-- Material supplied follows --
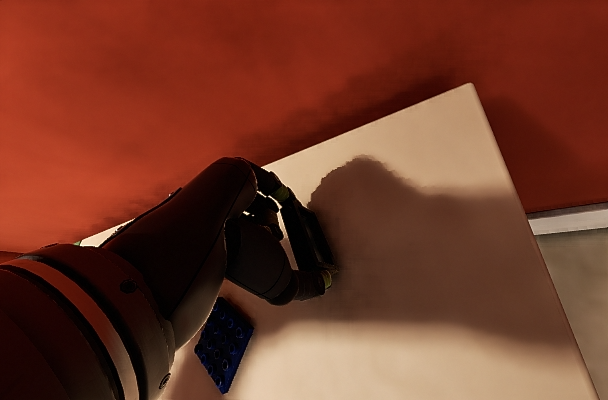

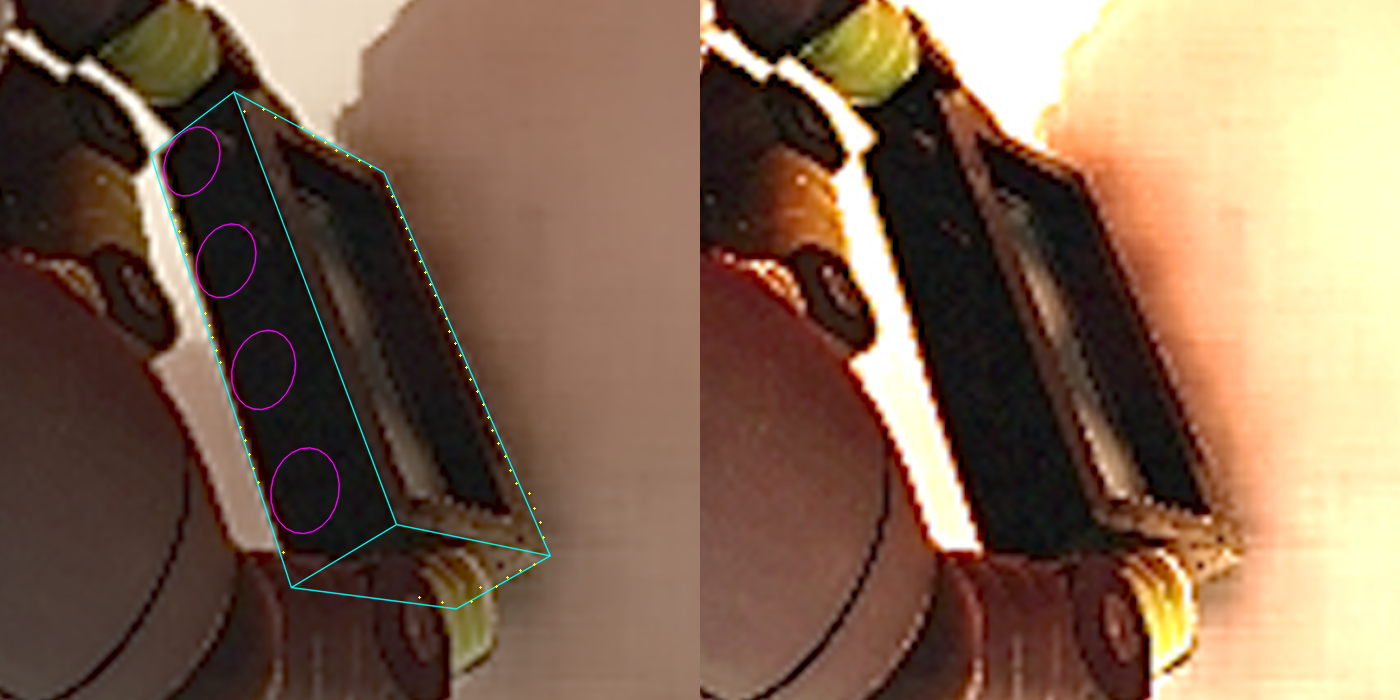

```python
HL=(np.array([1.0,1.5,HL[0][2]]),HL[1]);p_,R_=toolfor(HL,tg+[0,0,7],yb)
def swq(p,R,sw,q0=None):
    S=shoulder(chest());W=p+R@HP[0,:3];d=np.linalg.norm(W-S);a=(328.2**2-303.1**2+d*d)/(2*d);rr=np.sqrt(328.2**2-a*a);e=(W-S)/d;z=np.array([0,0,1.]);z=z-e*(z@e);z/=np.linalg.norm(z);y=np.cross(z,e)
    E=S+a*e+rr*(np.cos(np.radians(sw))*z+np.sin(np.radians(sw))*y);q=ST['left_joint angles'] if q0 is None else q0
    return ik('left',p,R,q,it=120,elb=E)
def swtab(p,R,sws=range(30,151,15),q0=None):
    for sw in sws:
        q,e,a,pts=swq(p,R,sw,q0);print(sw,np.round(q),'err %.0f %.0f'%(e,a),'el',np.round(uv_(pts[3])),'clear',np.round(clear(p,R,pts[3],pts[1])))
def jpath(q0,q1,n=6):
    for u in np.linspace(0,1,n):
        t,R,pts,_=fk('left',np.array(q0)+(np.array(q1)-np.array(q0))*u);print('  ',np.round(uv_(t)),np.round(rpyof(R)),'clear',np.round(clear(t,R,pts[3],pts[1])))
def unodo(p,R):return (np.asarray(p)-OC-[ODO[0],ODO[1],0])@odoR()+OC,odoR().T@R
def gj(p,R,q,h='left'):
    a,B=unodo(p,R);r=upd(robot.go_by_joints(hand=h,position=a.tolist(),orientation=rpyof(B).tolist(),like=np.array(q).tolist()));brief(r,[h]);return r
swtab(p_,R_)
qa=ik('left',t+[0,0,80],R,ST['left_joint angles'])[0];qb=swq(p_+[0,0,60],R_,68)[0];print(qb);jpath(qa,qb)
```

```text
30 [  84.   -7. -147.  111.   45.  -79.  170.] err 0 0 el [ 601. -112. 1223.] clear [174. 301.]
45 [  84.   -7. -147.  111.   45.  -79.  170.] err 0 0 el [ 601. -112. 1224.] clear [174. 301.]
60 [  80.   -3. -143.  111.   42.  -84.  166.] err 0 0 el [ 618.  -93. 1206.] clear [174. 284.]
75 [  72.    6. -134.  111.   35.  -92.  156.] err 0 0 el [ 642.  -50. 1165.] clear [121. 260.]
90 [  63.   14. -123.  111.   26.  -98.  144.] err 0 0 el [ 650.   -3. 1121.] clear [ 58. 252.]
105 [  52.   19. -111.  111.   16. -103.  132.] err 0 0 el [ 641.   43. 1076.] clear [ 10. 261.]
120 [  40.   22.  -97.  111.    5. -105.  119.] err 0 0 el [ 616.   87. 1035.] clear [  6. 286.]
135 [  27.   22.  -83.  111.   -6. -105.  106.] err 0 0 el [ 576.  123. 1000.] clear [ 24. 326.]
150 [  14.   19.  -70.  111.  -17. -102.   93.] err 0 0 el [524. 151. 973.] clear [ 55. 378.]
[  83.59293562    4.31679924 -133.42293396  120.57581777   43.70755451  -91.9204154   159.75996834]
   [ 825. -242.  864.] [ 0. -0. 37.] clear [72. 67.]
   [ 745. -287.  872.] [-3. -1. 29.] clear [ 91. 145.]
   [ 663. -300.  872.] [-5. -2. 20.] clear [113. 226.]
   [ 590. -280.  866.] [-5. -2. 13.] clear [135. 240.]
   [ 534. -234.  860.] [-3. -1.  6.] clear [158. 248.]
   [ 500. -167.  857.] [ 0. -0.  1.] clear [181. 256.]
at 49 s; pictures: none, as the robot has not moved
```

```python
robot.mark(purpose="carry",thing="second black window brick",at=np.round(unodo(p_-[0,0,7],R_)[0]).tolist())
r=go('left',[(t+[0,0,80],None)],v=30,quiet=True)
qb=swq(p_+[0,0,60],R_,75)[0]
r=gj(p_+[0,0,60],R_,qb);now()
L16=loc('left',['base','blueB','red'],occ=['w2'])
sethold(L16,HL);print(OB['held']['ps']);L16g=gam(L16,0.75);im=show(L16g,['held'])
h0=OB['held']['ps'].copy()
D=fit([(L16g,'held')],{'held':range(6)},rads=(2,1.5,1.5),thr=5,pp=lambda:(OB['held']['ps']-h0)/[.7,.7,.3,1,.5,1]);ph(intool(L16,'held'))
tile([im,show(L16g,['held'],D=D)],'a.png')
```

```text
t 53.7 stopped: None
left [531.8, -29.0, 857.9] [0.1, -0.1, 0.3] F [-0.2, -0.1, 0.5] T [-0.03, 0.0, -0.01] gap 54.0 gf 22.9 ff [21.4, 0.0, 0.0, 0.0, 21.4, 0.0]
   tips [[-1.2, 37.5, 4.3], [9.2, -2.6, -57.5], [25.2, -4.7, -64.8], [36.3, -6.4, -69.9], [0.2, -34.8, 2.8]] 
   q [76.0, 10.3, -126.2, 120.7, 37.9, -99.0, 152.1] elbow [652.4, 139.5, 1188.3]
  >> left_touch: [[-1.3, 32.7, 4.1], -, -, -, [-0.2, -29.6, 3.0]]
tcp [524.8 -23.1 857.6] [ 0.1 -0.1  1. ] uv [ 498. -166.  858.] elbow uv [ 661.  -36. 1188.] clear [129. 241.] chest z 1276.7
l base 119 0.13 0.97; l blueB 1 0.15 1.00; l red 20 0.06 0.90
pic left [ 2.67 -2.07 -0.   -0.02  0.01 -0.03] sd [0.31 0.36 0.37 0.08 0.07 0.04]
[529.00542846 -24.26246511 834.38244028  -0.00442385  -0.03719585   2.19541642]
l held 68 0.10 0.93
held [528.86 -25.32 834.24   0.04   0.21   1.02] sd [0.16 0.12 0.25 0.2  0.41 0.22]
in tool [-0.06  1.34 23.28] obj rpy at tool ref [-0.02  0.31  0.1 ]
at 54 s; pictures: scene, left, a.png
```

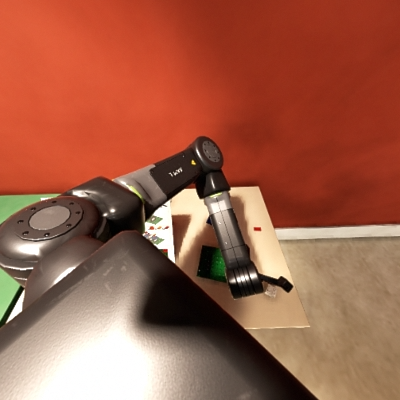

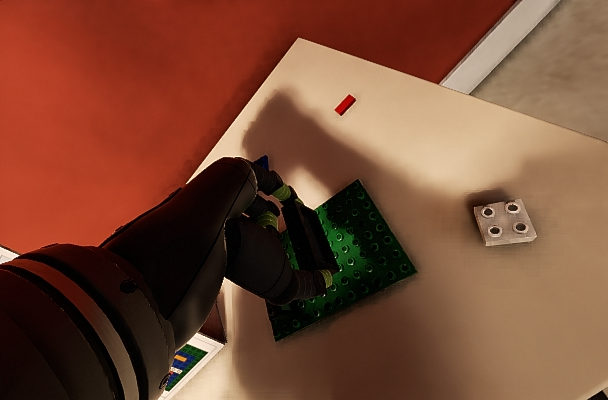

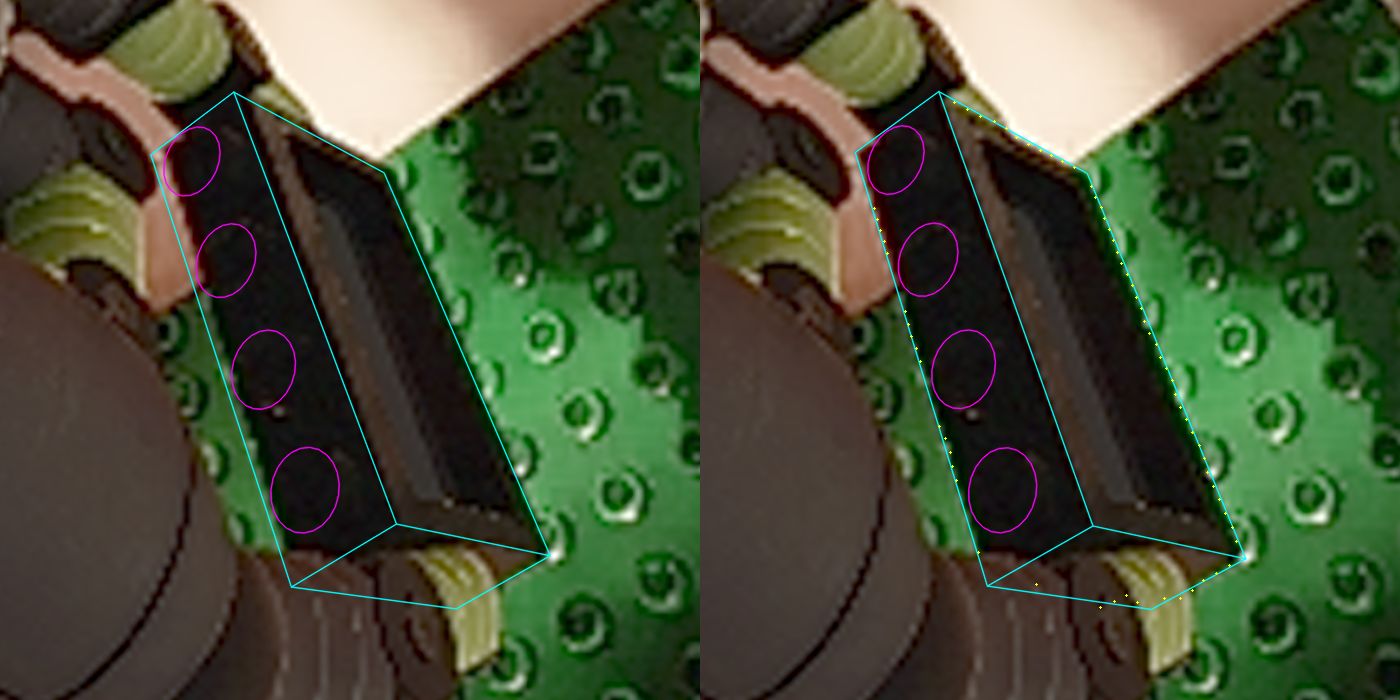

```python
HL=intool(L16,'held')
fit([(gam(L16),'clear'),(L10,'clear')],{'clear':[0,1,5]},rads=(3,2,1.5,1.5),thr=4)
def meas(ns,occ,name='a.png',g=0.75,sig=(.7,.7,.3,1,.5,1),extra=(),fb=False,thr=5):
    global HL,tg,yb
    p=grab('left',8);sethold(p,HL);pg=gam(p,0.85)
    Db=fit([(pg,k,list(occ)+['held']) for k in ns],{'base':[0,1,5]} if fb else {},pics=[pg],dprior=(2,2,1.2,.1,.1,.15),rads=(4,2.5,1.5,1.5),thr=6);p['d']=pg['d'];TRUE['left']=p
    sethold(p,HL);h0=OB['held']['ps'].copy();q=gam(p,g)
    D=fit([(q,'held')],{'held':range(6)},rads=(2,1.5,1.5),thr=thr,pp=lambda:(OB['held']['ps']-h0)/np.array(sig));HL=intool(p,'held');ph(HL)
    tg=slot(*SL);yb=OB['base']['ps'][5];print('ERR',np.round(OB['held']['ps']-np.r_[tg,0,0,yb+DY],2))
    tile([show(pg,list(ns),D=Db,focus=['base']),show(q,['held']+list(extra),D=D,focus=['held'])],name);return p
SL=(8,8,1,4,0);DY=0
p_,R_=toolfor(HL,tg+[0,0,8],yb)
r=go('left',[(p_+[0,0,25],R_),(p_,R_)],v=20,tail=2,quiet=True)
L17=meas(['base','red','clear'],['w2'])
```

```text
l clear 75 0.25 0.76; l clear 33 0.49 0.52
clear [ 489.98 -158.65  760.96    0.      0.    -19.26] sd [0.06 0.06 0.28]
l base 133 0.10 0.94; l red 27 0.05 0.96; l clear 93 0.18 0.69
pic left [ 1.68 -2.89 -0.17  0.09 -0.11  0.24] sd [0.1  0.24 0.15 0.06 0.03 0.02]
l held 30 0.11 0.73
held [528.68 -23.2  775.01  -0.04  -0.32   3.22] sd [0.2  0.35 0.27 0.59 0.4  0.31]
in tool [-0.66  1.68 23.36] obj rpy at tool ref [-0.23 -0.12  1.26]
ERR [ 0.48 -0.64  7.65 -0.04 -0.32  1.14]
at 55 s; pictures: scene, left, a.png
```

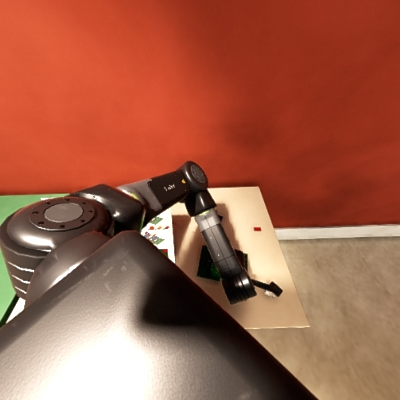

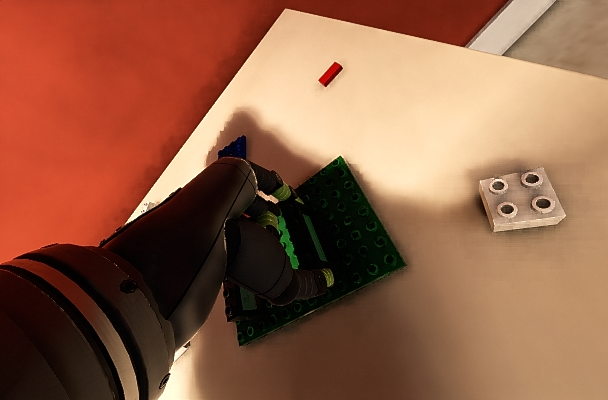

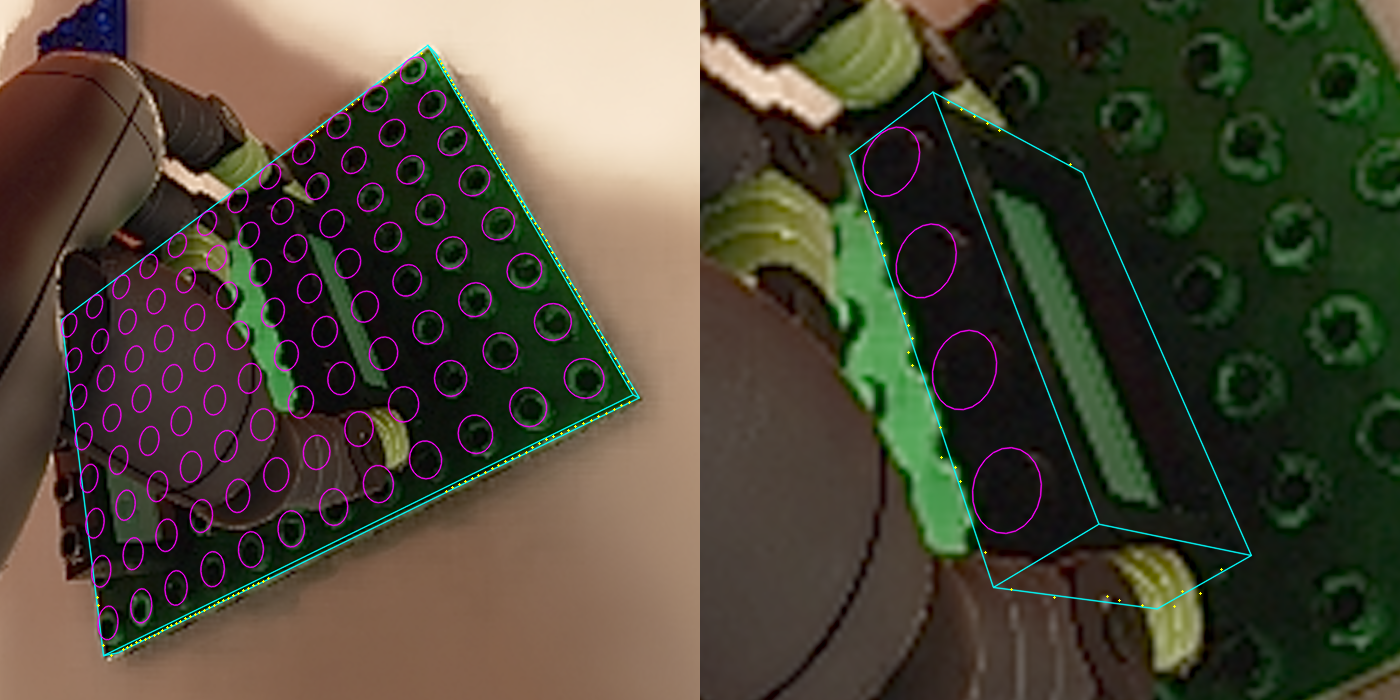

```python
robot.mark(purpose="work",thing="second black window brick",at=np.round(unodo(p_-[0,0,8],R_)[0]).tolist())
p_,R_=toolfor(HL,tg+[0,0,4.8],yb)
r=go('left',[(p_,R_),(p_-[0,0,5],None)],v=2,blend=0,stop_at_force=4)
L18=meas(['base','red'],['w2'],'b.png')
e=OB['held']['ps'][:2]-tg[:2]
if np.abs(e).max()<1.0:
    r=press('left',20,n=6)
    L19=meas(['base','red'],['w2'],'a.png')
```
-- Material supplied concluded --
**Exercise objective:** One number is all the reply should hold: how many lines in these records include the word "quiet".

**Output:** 2